Frequently Asked Questions
- Can I make Soft Sugar Cookie Cutouts Recipe with Easy Royal Icing Decoration ahead?
- Yes. Bake it ahead, cool it fully, and store it as directed so the texture stays as close to fresh as possible.
- How do I know when it is done?
- Use the timing as a guide, then check the center with the recipe's doneness cue, such as a clean toothpick, set edges, bubbling filling, or a gently springy top.
- Can I change the flavor?
- Yes.
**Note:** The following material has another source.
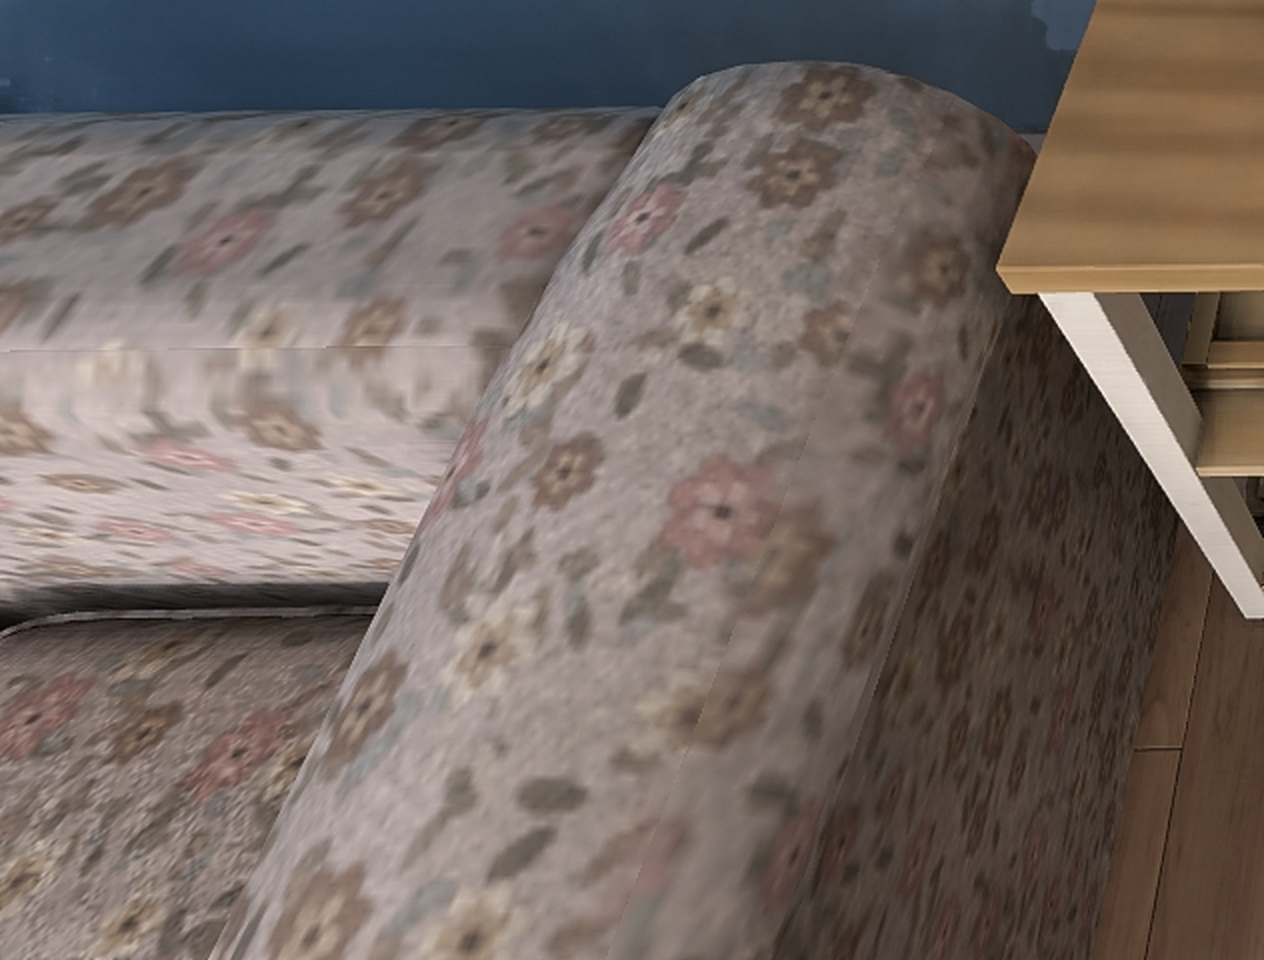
Keep changes small the first time, such as adding citrus zest, spice, chocolate, nuts, or a simple glaze that matches the recipe.
- What should beginners watch most closely?
- Measure carefully, avoid overmixing batters or doughs, and let the bake cool long enough before slicing, glazing, or storing.
Ingredient Replacements
- ¾ cups (345g) all-purpose flour: Use whole wheat pastry flour for a nuttier bake or a 1:1 gluten-free baking blend if needed, checking texture before baking.
- baking powder: Use a similar baking ingredient and adjust moisture gradually so the batter or dough keeps the same texture.
- ½ teaspoon salt: Use a similar baking ingredient and adjust moisture gradually so the batter or dough keeps the same texture.
- ¾ cup (170g) unsalted butter: Use melted butter, neutral oil, or a plant-based baking stick in the same amount, knowing that flavor and tenderness may shift slightly.
- (200g) granulated sugar: Swap with a similar sweetener in small adjustments because liquid sweeteners can change browning and moisture.
Storage and Reheating
Cool leftovers before storing. Refrigerate in an airtight container for up to 4 days, or freeze when the ingredients are freezer-friendly.